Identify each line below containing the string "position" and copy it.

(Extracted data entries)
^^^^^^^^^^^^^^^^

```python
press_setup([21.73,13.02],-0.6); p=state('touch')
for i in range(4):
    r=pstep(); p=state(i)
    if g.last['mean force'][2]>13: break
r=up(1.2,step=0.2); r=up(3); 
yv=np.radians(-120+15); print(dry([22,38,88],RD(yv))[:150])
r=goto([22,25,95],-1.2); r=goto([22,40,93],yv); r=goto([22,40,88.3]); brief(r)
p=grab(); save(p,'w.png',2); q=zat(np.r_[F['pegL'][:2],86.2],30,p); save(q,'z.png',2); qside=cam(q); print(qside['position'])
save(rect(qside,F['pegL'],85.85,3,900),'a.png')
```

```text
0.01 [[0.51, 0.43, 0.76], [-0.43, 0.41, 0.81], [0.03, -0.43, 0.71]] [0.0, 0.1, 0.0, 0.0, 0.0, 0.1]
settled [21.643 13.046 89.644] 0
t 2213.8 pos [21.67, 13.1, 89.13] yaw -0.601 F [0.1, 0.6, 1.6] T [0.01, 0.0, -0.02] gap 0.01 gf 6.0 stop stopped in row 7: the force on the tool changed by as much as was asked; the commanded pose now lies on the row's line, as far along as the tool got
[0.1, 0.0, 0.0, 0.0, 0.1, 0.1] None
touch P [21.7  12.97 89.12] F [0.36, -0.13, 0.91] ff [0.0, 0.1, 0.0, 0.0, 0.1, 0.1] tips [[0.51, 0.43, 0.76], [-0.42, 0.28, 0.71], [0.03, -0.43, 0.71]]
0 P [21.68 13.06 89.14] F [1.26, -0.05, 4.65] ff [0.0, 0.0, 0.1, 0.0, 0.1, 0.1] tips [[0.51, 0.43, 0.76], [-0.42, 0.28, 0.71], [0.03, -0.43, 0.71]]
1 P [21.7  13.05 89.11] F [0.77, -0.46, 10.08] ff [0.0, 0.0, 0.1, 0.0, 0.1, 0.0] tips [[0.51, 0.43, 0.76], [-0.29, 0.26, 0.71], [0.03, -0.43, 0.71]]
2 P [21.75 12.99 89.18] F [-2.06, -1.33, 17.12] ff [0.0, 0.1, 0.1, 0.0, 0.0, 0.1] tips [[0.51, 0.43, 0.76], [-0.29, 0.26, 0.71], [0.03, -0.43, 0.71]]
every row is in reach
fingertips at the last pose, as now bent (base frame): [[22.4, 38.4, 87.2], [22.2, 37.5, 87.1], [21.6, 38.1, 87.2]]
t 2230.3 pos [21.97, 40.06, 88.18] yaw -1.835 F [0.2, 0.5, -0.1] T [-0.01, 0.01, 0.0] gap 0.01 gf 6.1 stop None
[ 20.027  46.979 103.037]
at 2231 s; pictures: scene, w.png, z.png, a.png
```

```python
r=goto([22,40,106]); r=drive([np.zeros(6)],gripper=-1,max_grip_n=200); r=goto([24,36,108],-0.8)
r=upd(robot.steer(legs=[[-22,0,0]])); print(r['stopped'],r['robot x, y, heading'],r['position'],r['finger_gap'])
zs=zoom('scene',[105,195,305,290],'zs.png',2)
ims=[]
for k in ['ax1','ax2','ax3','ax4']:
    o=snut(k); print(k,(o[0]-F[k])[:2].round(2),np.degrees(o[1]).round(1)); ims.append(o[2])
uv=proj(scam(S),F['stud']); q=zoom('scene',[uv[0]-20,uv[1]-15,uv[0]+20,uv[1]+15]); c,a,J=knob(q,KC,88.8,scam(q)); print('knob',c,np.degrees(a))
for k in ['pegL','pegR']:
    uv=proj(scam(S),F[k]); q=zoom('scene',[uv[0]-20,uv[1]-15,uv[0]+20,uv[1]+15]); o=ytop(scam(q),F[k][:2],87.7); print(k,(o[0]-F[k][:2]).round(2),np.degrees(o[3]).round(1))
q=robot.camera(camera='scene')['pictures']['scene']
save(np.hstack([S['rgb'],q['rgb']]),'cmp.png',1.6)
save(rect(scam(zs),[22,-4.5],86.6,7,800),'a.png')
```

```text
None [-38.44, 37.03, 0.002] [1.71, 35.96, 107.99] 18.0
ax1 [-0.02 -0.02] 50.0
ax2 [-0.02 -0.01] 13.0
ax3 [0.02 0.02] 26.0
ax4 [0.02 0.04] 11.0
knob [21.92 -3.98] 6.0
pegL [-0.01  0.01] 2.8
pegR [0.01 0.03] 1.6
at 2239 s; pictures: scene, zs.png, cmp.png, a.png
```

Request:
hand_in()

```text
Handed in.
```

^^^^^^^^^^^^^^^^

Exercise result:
p=grab(); save(p,'w.png',2); q=zat(np.r_[F['pegL'][:2],86.2],30,p); save(q,'z.png',2); qside=cam(q); print(qside['position'])
r=upd(robot.steer(legs=[[-22,0,0]])); print(r['stopped'],r['robot x, y, heading'],r['position'],r['finger_gap'])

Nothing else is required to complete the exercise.